Легкий, сухощавый, неторопливый в движениях, не слишком высокий, но и не приземистый, он был одет, как одевается человек, заботящийся только о том, чтобы не носить вульгарных вещей.
– Ну, что скажешь, моя дорогая? – спросил он девочку.
Он говорил по‑итальянски, и говорил на этом языке совершенно свободно, однако мы вряд ли приняли бы его за итальянца.
Девочка степенно повернула головку сначала вправо, потом влево.
– Очень красиво, папа. Ты это сам нарисовал?
– Конечно, сам. Ты полагаешь, я на это не способен?
– Нет, папа, ты очень способный. Я тоже умею рисовать картины.
Она повернула к нему маленькое нежное личико с застывшей на нем необыкновенно светлой улыбкой.
– Жаль, что ты не привезла с собой образцов своего мастерства.
– Я привезла, и даже много. Они в моем сундучке.
– Она очень, очень изрядно рисует, – вставила старшая монахиня по‑французски.
– Рад это слышать. А кто давал ей уроки? Вы, сестра?
– О нет, – сказала сестра Катрин, слегка покраснев. – Ce n'est pas ma partie.[52] Я не даю им уроков – предоставляю это делать тем, кто умеет.
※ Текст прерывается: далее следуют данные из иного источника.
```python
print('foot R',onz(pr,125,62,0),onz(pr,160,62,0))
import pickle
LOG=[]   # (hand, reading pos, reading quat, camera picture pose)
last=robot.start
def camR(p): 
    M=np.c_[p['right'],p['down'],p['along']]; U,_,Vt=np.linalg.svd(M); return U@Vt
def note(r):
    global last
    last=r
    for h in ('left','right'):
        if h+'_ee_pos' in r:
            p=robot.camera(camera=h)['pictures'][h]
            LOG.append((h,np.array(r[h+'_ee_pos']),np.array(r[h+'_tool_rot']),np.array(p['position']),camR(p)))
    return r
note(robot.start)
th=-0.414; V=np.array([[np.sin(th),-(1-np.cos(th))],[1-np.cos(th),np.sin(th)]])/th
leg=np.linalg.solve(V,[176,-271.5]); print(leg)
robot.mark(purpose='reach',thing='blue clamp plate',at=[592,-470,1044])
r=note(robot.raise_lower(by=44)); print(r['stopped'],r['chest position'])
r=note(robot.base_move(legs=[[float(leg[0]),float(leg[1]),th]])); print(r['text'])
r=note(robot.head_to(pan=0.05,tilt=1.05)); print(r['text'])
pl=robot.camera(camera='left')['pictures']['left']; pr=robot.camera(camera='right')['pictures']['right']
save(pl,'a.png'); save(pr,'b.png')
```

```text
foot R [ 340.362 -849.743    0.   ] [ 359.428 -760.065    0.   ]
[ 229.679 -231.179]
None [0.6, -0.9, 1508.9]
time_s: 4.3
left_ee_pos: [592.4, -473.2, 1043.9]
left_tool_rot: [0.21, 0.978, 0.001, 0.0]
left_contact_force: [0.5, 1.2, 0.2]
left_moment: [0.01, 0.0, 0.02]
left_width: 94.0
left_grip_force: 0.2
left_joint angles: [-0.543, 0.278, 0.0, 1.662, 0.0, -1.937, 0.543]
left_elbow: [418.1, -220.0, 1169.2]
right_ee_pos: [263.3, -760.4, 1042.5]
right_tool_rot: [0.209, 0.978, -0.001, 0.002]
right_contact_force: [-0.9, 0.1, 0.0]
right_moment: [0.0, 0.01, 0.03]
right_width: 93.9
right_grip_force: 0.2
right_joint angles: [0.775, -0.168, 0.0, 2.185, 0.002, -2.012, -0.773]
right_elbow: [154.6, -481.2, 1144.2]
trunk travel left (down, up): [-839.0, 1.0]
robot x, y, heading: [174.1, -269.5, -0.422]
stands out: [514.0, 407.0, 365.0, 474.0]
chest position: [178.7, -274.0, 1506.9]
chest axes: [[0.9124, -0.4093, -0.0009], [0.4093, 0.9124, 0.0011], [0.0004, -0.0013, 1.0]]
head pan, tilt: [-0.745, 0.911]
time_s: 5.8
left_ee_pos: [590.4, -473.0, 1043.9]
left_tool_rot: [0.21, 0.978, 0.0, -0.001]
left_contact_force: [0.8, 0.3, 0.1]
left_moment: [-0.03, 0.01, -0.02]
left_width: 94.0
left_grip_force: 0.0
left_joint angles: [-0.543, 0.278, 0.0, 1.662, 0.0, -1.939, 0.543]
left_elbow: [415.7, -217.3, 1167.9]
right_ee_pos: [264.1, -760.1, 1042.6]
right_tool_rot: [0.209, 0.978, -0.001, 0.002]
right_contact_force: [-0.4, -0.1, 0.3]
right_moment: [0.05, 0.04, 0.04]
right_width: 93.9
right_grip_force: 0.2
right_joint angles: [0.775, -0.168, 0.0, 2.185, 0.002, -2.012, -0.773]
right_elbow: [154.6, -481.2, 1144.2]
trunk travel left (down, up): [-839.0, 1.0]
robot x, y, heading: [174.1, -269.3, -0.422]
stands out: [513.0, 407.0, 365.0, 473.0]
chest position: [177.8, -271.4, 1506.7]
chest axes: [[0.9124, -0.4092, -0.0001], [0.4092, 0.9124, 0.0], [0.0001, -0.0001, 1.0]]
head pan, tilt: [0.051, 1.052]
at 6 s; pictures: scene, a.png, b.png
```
Мы держим превосходного учителя рисования, мистера… мистера… как же его имя? – обратилась она ко второй монахине, упорно рассматривавшей ковер.
– У него немецкое имя, – отвечала та по‑итальянски с таким видом, словно имя требовало перевода.
– Да, – продолжала первая сестра, – он – немец и дает у нас уроки много лет.
Девочка, которую не интересовал этот разговор, подойдя к открытой двери, любовалась садом.
– А вы – француженка? – спросил джентльмен.
– Да, сэр, – ответила гостья тихим голосом. – Я говорю с воспитанницами на моем родном языке: других я не знаю. Но наши сестры – из разных стран – есть и англичанки, и немки, и ирландки. Каждая говорит на своем языке.
Джентльмен улыбнулся:
– Кто же смотрел за моей дочерью? Уж не ирландка ли? – И увидев, что гостьи заподозрили в его вопросе какую‑то каверзу, смысл которой им непонятен, поспешил добавить: – Я вижу, дело поставлено у вас превосходно.
– О да, превосходно. У нас все есть, и все самое лучшее.
– Даже уроки гимнастики, – осмелилась вставить сестра‑итальянка. – Но совсем не опасные.
– Надеюсь. Это вы их ведете?
Вопрос этот искренне рассмешил обеих женщин; когда они успокоились, хозяин дома, взглянув на дочь, сказал, что она очень вытянулась.
– Да, но, пожалуй, больше она не будет расти. Она останется небольшой, – сказал сестра‑француженка.
– Меня это не огорчает. На мой вкус женщины, как и книги, должны быть хорошими, но не длинными. Впрочем, не знаю, – добавил он, – почему моя дочь маленького роста.
Монахиня слегка пожала плечами, словно давая понять, что такие вещи не дано знать человеку.
– У нее отменное здоровье, а это главное.
– Да, вид у нее цветущий, – подтвердил отец, окидывая девочку долгим взглядом. – Что ты там нашла в саду, дорогая? – спросил он по‑французски.
– Цветы. Их там так много, – отвечала девочка своим нежным, тонким голоском, говоря по‑французски с таким же безупречным выговором, как и ее отец.
– Да, только хороших немного. Впрочем, какие ни на есть, а ты можешь собрать из них букеты для ces dames.[53] Ступай же.